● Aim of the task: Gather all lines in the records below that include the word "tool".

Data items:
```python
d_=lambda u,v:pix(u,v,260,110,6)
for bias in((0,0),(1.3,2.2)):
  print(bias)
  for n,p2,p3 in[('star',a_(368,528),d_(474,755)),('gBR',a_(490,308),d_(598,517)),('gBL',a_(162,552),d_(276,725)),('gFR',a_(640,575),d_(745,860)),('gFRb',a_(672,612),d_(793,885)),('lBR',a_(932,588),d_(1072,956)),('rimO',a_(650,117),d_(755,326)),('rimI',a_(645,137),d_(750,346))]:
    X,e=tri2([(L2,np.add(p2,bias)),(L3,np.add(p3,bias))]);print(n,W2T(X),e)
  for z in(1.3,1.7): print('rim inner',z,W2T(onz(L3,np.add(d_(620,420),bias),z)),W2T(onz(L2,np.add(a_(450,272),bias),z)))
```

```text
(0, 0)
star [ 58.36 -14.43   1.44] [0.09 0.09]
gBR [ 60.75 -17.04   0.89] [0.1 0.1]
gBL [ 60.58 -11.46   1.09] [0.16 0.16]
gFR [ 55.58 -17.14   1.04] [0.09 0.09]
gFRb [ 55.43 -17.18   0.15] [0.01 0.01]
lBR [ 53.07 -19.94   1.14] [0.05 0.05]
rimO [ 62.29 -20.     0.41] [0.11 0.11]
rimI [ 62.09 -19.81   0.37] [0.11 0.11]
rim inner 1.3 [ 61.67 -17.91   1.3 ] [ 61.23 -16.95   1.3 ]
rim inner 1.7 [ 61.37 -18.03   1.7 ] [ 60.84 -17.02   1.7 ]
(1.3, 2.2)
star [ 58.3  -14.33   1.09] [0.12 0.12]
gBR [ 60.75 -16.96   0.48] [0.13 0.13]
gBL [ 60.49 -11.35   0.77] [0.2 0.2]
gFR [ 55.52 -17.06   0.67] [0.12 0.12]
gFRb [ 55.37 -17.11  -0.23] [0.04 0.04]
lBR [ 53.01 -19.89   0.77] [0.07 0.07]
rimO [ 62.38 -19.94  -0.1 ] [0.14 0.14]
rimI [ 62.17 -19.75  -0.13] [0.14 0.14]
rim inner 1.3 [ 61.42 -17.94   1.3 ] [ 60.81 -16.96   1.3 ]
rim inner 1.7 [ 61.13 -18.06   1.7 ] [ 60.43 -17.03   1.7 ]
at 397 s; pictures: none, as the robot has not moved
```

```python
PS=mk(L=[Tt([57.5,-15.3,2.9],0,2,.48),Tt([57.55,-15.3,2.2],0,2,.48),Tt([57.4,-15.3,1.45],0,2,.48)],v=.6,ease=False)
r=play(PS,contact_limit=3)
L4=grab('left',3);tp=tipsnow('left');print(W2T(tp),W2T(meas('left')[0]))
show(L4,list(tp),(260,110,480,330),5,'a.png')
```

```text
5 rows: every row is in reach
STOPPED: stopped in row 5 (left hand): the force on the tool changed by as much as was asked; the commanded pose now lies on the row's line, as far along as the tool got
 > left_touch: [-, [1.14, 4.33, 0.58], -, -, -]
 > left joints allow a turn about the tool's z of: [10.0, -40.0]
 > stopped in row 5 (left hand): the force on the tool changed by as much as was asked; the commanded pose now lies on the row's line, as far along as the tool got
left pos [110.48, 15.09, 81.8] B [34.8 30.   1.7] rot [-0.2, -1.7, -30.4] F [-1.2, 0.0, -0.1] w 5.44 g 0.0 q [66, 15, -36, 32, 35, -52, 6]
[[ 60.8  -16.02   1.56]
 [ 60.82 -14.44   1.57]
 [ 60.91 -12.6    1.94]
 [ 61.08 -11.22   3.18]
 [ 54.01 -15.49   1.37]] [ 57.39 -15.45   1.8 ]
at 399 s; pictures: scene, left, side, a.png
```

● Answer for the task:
STOPPED: stopped in row 5 (left hand): the force on the tool changed by as much as was asked; the commanded pose now lies on the row's line, as far along as the tool got
 > left joints allow a turn about the tool's z of: [10.0, -40.0]
 > stopped in row 5 (left hand): the force on the tool changed by as much as was asked; the commanded pose now lies on the row's line, as far along as the tool got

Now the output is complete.